Which of the following gases occupy the smallest volume at STP?
a) 1.000 mol carbon dioxide
b) 4.032 g H2
c) 35.45 g Cl2
d) 6.022 x 10^23 molecules of O2
Why not just calculate the volume of each?
mols = grams/molar mass
mols = molecules/6.022E23
Use PV = nRT
To determine which gas occupies the smallest volume at STP (Standard Temperature and Pressure), we need to compare the number of moles of each gas. Using Avogadro's Law, we know that equal volumes of gases at the same temperature and pressure contain an equal number of molecules or moles.
Let's calculate the number of moles for each gas:
a) For 1.000 mol of carbon dioxide (CO2), the number of moles is already given as 1.000 mol.

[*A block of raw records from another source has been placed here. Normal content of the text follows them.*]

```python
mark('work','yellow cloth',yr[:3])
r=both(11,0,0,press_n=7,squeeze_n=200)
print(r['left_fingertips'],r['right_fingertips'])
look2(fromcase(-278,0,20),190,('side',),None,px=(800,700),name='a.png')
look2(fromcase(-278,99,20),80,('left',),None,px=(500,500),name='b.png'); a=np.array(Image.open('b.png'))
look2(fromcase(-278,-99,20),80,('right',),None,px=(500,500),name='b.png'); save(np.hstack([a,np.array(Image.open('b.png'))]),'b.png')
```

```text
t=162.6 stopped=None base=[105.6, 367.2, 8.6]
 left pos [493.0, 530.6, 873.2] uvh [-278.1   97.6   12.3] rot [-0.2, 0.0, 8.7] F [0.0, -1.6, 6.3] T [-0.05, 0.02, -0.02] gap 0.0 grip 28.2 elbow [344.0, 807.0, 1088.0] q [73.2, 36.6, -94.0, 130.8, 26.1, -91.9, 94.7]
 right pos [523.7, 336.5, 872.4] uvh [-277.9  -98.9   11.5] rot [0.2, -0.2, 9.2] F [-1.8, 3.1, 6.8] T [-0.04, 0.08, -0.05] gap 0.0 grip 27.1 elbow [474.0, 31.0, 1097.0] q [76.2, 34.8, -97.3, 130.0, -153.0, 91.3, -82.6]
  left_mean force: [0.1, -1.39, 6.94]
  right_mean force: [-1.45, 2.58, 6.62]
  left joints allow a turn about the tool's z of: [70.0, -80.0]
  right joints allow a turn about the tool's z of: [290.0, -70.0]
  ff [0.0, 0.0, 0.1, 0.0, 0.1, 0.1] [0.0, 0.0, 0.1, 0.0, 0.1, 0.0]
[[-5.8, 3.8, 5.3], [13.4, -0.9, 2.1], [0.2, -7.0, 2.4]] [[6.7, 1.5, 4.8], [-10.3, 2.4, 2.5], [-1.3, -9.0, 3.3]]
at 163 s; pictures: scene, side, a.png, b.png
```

b) To calculate the number of moles for 4.032 g of hydrogen gas (H2), we need to use the molar mass of hydrogen. The molar mass of hydrogen is 2.016 g/mol (1 g/mol for each hydrogen atom). We can calculate the number of moles using the formula:
Number of moles = Mass / Molar mass
Number of moles = 4.032 g / 2.016 g/mol = 2.00 mol
c) To calculate the number of moles for 35.45 g of chlorine gas (Cl2), we need to use the molar mass of chlorine. The molar mass of chlorine is 35.45 g/mol (17.45 g/mol for each chlorine atom). We can calculate the number of moles using the formula:
Number of moles = Mass / Molar mass
Number of moles = 35.45 g / 35.45 g/mol = 1.00 mol
d) For 6.022 x 10^23 molecules of oxygen gas (O2), we need to convert the number of molecules to moles. Avogadro's number states that 1 mole of any substance contains 6.022 x 10^23 particles (atoms, molecules, etc.). Since we have 6.022 x 10^23 molecules of O2, we have:
Number of moles = Number of molecules / Avogadro's number
Number of moles = 6.022 x 10^23 / (6.022 x 10^23/mol) = 1.00 mol
Comparing the number of moles for each gas, we see that all gases occupy the same volume at STP. Therefore, the gases in options a), b), c), and d) all occupy the same volume at STP.